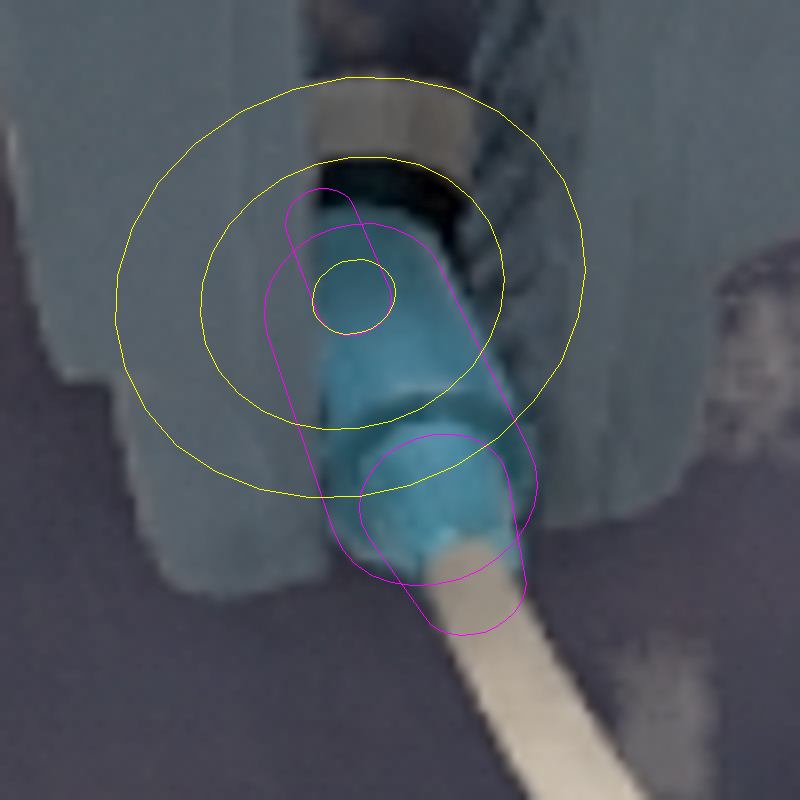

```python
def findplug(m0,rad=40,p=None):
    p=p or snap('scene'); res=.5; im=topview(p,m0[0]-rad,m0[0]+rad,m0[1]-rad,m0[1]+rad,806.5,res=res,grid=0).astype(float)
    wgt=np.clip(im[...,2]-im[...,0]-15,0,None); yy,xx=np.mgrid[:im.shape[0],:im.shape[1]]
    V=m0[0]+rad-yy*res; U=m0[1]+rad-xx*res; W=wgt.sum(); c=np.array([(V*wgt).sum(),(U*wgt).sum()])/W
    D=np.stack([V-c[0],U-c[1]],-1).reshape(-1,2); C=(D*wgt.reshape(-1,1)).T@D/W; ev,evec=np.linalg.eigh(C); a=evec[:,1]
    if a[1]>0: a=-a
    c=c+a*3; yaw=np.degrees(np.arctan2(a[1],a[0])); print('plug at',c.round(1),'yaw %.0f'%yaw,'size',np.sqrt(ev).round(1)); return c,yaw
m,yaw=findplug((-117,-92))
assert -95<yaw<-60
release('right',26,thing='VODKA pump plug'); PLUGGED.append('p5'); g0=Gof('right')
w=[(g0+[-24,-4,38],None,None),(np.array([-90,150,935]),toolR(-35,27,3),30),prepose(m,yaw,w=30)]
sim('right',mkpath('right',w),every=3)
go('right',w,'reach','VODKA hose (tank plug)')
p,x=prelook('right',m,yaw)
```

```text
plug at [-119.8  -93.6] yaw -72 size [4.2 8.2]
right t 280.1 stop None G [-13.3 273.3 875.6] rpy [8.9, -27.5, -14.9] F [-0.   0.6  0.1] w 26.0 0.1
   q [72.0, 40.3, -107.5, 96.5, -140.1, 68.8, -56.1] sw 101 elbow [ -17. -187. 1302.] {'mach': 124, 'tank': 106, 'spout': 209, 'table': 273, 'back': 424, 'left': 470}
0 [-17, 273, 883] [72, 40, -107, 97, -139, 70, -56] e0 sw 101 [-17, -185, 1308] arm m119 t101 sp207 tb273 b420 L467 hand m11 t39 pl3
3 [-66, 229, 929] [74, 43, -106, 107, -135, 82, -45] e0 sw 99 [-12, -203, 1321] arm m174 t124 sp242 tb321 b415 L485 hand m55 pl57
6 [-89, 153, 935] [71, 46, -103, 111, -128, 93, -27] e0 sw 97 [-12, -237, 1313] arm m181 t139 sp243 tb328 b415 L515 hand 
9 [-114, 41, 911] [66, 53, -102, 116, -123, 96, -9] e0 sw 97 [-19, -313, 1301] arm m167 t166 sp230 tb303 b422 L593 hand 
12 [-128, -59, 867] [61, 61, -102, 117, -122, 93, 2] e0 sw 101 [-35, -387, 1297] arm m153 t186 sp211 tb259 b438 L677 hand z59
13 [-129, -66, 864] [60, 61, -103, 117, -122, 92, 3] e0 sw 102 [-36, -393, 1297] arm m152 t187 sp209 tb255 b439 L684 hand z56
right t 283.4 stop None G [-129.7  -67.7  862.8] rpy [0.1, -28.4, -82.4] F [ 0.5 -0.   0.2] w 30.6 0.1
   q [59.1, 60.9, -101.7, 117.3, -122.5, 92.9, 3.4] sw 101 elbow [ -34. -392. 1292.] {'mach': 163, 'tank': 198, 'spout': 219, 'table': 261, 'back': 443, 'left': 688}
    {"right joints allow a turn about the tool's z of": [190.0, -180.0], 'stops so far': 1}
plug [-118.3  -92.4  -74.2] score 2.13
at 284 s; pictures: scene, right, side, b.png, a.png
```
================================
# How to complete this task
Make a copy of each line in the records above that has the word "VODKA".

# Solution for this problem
release('right',26,thing='VODKA pump plug'); PLUGGED.append('p5'); g0=Gof('right')
go('right',w,'reach','VODKA hose (tank plug)')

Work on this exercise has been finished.